O ministro Alexandre de Moraes, do Supremo Tribunal Federal (STF), negou nesta quinta-feira (1º/1) o pedido da defesa do ex-presidente Jair Bolsonaro (PL) para a concessão de prisão domiciliar em caráter humanitário. A decisão mantém o cumprimento da pena em regime fechado.
O pedido foi protocolado pela defesa na quarta-feira (31/12), sob a alegação de que a medida deveria ser concedida antes da alta hospitalar de Bolsonaro, internado no hospital DF Star, em Brasília. Segundo os advogados, o ex-presidente deveria receber alta na manhã desta quinta-feira.
Na decisão, Moraes afirmou que a defesa não apresentou fatos novos que justificassem a concessão da prisão domiciliar em relação aos pedidos anteriores, já analisados e negados pelo STF. O ministro destacou que os próprios laudos médicos indicam melhora no quadro clínico do ex-presidente após a realização de cirurgias eletivas.
“Não houve agravamento da situação de saúde de Jair Messias Bolsonaro, mas sim quadro clínico de melhora dos desconfortos que estava sentindo”, afirmou o ministro, com base nos relatórios apresentados pela equipe médica.
Moraes também ressaltou que todas as prescrições médicas citadas pela defesa podem ser cumpridas na Superintendência da Polícia Federal, local onde Bolsonaro está custodiado, uma vez que há acesso irrestrito de médicos 24 horas por dia.
No pedido, os advogados alegaram que as condições de saúde do ex-presidente poderiam ser agravadas com a manutenção do regime fechado e citaram precedentes, como a concessão de prisão domiciliar ao ex-presidente Fernando Collor, além da necessidade de cuidados especiais no período pós-operatório.

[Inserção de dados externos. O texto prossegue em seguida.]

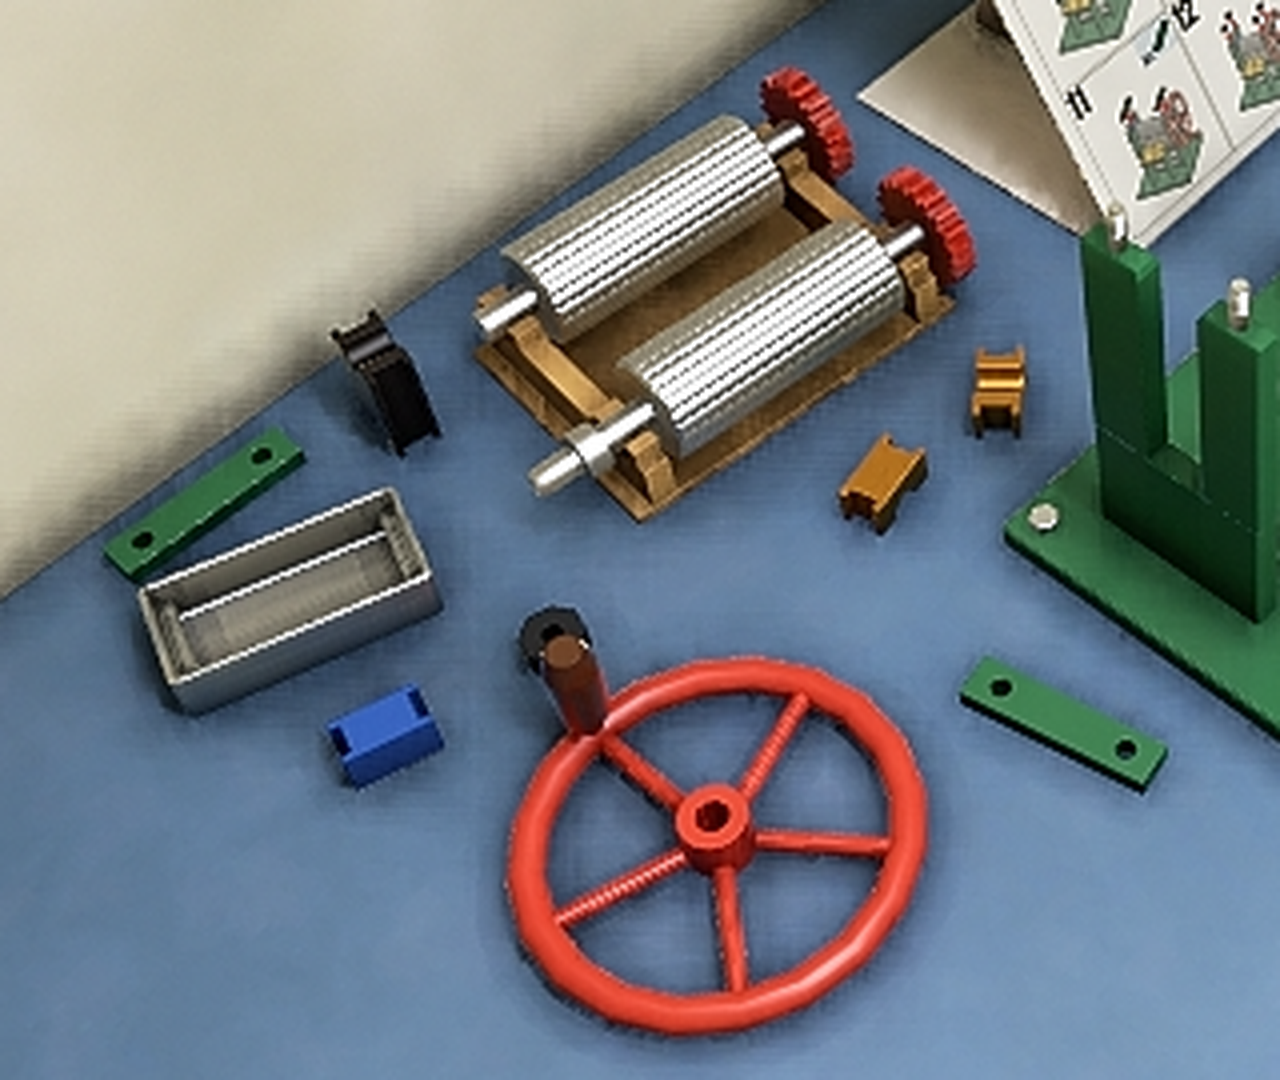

Este foi o terceiro pedido de prisão domiciliar apresentado pela defesa de Bolsonaro. O primeiro foi negado em 22 de novembro, e o segundo, em 19 de dezembro, ambos por decisão do ministro Alexandre de Moraes.
Cirurgia de emergência
O ex-presidente foi internado na quarta-feira (24/12) em um hospital de Brasília para passar por uma cirurgia para tratar de uma hérnia no dia de Natal (25/12). Ele está preso e recebeu autorização para passar pela intervenção médica pelo ministro Alexandre de Moraes.

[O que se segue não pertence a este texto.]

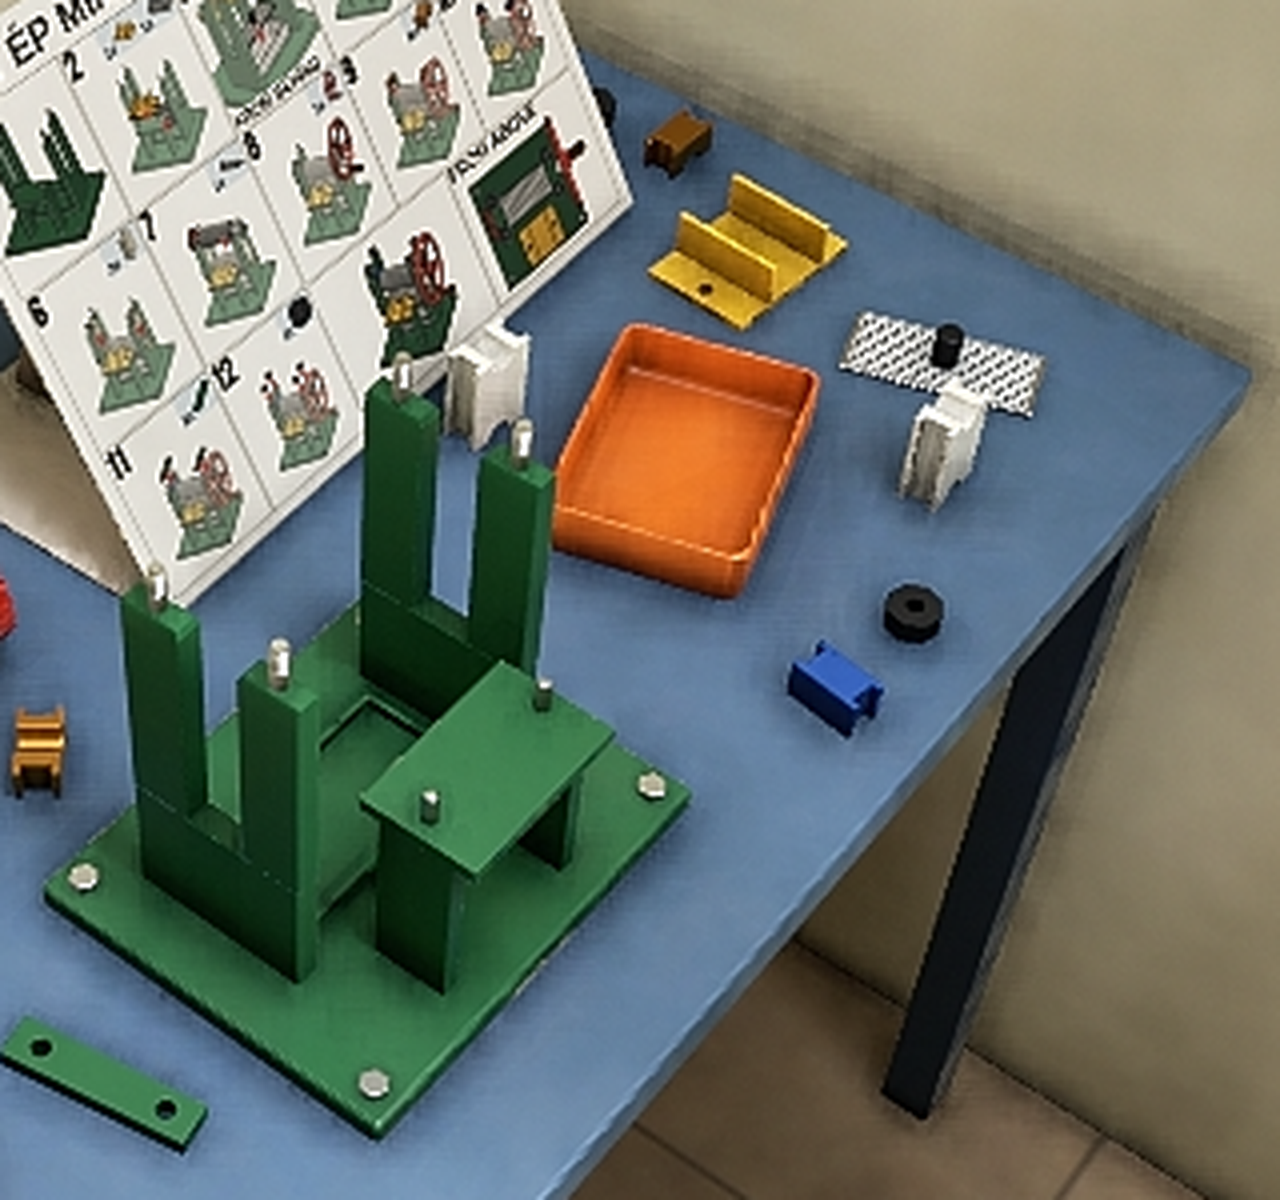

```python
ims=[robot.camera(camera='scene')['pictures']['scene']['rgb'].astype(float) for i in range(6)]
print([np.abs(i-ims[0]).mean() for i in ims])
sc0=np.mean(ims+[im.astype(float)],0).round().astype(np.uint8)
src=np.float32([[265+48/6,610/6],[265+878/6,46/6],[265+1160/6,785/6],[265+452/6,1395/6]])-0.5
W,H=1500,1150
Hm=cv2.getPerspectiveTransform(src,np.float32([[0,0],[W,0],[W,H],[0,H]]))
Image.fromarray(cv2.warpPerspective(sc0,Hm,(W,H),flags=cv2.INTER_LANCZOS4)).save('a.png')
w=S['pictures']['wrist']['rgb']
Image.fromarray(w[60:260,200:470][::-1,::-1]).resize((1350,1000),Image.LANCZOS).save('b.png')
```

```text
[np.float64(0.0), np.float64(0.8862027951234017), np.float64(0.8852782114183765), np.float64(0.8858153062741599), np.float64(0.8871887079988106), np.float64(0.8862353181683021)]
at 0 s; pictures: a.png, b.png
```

Bolsonaro deixou a sede da Polícia Federal por volta das 9h30, para seguir ao hospital DF Star. A cirurgia eletiva de hérnia inguinal bilateral será a oitava do ex-mandatário, que terá a ex-primeira dama Michelle Bolsonaro como acompanhante.
Ele tem 70 anos está preso há 32 dias. O líder conservador cumpre pena superior a 27 anos de prisão por uma série de atos antidemocráticos.